Meta builds AI-powered prediction market app using Llama

Per NPR, Meta is building a prediction-market app internally codenamed 'Antwerp' and 'FBForecast,' powered by its Llama large language model. The app's AI would automatically generate market questions from trending topics and surface personalized market recommendations to users — and, critically, the AI would also resolve markets, making the final 'yes' or 'no' call on whether an event occurred.
The AI-as-resolver design is the most consequential and contentious piece. Prediction markets live or die on trustworthy, neutral settlement; handing final adjudication to an LLM raises immediate questions about accuracy, manipulability, hallucination and bias — especially when the same company sets the questions, recommends bets and decides outcomes. It also wades into the regulatory minefield prediction markets already face (gambling and CFTC-style oversight in the US).

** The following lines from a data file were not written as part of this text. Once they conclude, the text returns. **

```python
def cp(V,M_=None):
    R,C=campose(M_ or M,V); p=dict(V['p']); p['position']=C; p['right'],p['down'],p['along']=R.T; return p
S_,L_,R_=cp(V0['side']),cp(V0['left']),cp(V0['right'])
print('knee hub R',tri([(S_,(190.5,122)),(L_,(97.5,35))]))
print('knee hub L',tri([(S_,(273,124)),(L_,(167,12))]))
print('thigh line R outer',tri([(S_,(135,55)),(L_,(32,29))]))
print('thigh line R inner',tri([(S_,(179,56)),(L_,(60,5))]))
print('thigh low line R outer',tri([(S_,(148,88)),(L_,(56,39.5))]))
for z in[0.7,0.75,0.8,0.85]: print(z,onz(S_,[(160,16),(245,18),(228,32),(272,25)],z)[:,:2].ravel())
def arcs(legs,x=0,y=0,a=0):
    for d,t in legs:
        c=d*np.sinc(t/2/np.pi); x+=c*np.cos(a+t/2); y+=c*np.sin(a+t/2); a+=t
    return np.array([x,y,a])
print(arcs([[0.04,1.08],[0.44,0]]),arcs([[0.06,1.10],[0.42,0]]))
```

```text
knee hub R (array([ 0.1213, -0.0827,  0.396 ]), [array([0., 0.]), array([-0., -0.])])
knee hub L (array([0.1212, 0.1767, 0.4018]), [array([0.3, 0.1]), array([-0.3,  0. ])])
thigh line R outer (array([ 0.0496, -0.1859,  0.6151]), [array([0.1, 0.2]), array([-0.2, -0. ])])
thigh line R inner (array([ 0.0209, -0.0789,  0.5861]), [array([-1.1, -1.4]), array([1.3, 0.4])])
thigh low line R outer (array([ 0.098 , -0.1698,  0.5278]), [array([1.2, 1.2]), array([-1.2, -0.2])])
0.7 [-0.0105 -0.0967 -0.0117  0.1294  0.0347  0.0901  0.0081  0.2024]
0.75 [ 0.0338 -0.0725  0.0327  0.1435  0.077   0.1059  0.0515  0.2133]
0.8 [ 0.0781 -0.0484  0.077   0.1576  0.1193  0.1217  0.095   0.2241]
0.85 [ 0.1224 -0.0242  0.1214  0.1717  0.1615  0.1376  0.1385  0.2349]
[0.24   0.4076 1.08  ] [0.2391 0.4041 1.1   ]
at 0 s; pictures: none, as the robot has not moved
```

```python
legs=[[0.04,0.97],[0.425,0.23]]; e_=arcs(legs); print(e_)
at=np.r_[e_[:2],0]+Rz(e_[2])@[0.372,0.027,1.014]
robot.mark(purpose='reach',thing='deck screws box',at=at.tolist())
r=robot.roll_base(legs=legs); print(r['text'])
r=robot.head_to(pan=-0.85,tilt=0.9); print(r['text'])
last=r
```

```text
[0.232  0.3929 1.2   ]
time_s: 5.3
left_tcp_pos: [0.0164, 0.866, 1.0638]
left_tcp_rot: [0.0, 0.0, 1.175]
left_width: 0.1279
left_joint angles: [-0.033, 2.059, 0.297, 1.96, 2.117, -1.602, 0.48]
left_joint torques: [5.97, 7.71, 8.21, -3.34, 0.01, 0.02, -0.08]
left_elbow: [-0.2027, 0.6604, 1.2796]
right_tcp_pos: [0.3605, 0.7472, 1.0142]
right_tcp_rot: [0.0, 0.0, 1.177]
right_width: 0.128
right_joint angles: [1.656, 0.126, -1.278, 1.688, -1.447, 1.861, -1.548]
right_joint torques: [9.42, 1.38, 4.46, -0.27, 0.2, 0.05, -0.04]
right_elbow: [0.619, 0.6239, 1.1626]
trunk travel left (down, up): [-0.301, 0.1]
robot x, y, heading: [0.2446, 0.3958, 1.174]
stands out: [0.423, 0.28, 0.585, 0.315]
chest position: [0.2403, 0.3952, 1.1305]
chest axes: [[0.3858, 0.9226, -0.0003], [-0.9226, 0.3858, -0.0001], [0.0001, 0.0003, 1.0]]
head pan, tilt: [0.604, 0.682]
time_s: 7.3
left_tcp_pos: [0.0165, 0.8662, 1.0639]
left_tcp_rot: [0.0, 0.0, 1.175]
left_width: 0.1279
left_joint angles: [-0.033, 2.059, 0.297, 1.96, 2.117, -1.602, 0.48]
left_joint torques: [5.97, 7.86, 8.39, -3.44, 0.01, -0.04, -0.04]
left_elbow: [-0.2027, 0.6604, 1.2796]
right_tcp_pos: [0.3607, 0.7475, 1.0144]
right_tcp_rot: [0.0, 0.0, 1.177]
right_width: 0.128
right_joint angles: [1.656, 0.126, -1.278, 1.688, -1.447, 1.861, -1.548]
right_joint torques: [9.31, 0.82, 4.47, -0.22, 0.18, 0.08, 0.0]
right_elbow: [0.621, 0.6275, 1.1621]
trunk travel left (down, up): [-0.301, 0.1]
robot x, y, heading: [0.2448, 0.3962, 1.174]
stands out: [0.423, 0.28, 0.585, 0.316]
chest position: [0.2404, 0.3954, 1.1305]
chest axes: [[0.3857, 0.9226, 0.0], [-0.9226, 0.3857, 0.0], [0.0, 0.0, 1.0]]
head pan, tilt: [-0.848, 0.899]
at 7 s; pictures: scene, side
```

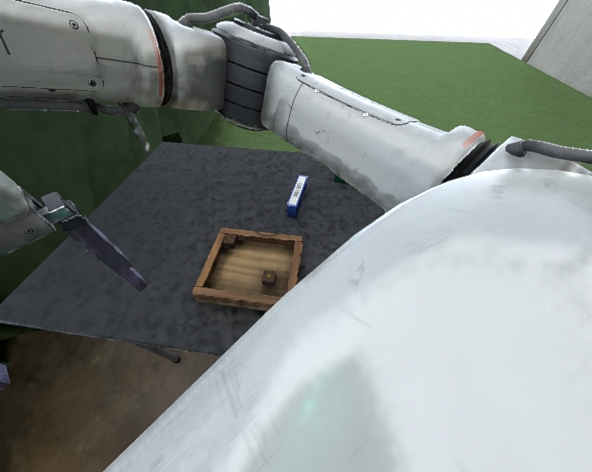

Strategically it fits Meta's broader 2026 pattern of shipping AI-native standalone apps and assistants: a creator companion app, an agentic assistant, and now a prediction product, all leaning on first-party Llama rather than third-party models like ChatGPT. Zuckerberg has repeatedly pitched 'agents that understand your personal context' as Meta's north star, and prediction markets are a engagement-and-data flywheel that fits social distribution.
This lands amid other Meta pressure points the same week — US pressure to agree to AI security reviews and litigation over Llama training — making the company's aggressive AI productization look both ambitious and exposed. Caveats: this is pre-launch from documents, feature set and timing may change, and regulatory approval is far from assured. Watch for launch confirmation, how settlement disputes are handled, and regulator reaction.